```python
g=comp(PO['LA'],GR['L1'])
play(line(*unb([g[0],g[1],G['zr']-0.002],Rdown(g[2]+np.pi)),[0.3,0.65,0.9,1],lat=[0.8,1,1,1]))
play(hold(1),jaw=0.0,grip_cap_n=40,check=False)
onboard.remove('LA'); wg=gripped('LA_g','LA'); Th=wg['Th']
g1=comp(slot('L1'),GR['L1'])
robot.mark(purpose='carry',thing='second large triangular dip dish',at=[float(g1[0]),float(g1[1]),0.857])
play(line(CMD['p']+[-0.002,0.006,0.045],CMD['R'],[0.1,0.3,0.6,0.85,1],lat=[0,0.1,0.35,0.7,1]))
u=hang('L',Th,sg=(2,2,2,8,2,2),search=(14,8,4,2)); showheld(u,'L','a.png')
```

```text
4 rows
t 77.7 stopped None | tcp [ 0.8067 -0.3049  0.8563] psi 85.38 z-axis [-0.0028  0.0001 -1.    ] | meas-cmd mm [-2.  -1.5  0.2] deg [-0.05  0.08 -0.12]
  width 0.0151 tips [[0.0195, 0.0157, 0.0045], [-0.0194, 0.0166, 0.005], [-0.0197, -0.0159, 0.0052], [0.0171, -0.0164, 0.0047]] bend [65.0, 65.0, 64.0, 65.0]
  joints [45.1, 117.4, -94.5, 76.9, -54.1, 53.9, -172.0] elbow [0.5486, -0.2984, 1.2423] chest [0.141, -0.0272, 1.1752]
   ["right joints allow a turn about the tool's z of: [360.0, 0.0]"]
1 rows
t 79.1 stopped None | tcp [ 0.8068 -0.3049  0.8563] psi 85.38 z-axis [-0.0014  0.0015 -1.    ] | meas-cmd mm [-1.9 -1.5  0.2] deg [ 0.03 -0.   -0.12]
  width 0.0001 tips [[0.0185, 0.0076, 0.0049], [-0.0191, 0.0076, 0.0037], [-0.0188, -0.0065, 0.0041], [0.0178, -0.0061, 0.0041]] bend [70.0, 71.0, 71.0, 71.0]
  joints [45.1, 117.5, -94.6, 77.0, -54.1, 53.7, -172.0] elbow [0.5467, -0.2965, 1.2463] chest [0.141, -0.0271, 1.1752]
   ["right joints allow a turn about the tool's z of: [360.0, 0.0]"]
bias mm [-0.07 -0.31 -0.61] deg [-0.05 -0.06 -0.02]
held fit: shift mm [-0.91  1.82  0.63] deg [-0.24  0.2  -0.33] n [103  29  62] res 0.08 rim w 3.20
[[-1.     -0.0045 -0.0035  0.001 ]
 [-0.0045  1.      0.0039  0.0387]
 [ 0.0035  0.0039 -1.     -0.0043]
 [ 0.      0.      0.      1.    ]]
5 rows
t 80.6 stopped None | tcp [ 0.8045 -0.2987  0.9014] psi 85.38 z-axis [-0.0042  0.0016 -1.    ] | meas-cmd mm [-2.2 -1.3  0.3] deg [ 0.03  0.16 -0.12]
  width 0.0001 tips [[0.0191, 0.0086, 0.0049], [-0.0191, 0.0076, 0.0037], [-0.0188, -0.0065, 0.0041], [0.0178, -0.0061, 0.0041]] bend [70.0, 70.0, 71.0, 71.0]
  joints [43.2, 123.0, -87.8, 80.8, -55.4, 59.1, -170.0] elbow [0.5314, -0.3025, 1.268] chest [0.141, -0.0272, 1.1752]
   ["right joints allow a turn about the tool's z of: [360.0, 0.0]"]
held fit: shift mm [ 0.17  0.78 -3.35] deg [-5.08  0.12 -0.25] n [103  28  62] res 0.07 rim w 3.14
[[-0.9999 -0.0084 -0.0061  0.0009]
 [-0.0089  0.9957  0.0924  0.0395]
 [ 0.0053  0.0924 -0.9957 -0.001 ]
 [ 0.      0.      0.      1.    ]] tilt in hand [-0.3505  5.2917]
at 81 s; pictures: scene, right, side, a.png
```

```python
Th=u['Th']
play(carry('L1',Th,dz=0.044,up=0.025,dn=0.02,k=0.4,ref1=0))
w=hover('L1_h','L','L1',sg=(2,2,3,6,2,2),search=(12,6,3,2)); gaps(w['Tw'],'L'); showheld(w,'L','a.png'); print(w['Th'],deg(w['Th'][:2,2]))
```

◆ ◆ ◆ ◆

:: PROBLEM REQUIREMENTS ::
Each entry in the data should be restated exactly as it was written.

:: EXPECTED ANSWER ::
```python
g=comp(PO['LA'],GR['L1'])
play(line(*unb([g[0],g[1],G['zr']-0.002],Rdown(g[2]+np.pi)),[0.3,0.65,0.9,1],lat=[0.8,1,1,1]))
play(hold(1),jaw=0.0,grip_cap_n=40,check=False)
onboard.remove('LA'); wg=gripped('LA_g','LA'); Th=wg['Th']
g1=comp(slot('L1'),GR['L1'])
robot.mark(purpose='carry',thing='second large triangular dip dish',at=[float(g1[0]),float(g1[1]),0.857])
play(line(CMD['p']+[-0.002,0.006,0.045],CMD['R'],[0.1,0.3,0.6,0.85,1],lat=[0,0.1,0.35,0.7,1]))
u=hang('L',Th,sg=(2,2,2,8,2,2),search=(14,8,4,2)); showheld(u,'L','a.png')
```

```text
4 rows
t 77.7 stopped None | tcp [ 0.8067 -0.3049  0.8563] psi 85.38 z-axis [-0.0028  0.0001 -1.    ] | meas-cmd mm [-2.  -1.5  0.2] deg [-0.05  0.08 -0.12]
  width 0.0151 tips [[0.0195, 0.0157, 0.0045], [-0.0194, 0.0166, 0.005], [-0.0197, -0.0159, 0.0052], [0.0171, -0.0164, 0.0047]] bend [65.0, 65.0, 64.0, 65.0]
  joints [45.1, 117.4, -94.5, 76.9, -54.1, 53.9, -172.0] elbow [0.5486, -0.2984, 1.2423] chest [0.141, -0.0272, 1.1752]
   ["right joints allow a turn about the tool's z of: [360.0, 0.0]"]
1 rows
t 79.1 stopped None | tcp [ 0.8068 -0.3049  0.8563] psi 85.38 z-axis [-0.0014  0.0015 -1.    ] | meas-cmd mm [-1.9 -1.5  0.2] deg [ 0.03 -0.   -0.12]
  width 0.0001 tips [[0.0185, 0.0076, 0.0049], [-0.0191, 0.0076, 0.0037], [-0.0188, -0.0065, 0.0041], [0.0178, -0.0061, 0.0041]] bend [70.0, 71.0, 71.0, 71.0]
  joints [45.1, 117.5, -94.6, 77.0, -54.1, 53.7, -172.0] elbow [0.5467, -0.2965, 1.2463] chest [0.141, -0.0271, 1.1752]
   ["right joints allow a turn about the tool's z of: [360.0, 0.0]"]
bias mm [-0.07 -0.31 -0.61] deg [-0.05 -0.06 -0.02]
held fit: shift mm [-0.91  1.82  0.63] deg [-0.24  0.2  -0.33] n [103  29  62] res 0.08 rim w 3.20
[[-1.     -0.0045 -0.0035  0.001 ]
 [-0.0045  1.      0.0039  0.0387]
 [ 0.0035  0.0039 -1.     -0.0043]
 [ 0.      0.      0.      1.    ]]
5 rows
t 80.6 stopped None | tcp [ 0.8045 -0.2987  0.9014] psi 85.38 z-axis [-0.0042  0.0016 -1.    ] | meas-cmd mm [-2.2 -1.3  0.3] deg [ 0.03  0.16 -0.12]
  width 0.0001 tips [[0.0191, 0.0086, 0.0049], [-0.0191, 0.0076, 0.0037], [-0.0188, -0.0065, 0.0041], [0.0178, -0.0061, 0.0041]] bend [70.0, 70.0, 71.0, 71.0]
  joints [43.2, 123.0, -87.8, 80.8, -55.4, 59.1, -170.0] elbow [0.5314, -0.3025, 1.268] chest [0.141, -0.0272, 1.1752]
   ["right joints allow a turn about the tool's z of: [360.0, 0.0]"]
held fit: shift mm [ 0.17  0.78 -3.35] deg [-5.08  0.12 -0.25] n [103  28  62] res 0.07 rim w 3.14
[[-0.9999 -0.0084 -0.0061  0.0009]
 [-0.0089  0.9957  0.0924  0.0395]
 [ 0.0053  0.0924 -0.9957 -0.001 ]
 [ 0.      0.      0.      1.    ]] tilt in hand [-0.3505  5.2917]
at 81 s; pictures: scene, right, side, a.png
```

```python
Th=u['Th']
play(carry('L1',Th,dz=0.044,up=0.025,dn=0.02,k=0.4,ref1=0))
w=hover('L1_h','L','L1',sg=(2,2,3,6,2,2),search=(12,6,3,2)); gaps(w['Tw'],'L'); showheld(w,'L','a.png'); print(w['Th'],deg(w['Th'][:2,2]))
```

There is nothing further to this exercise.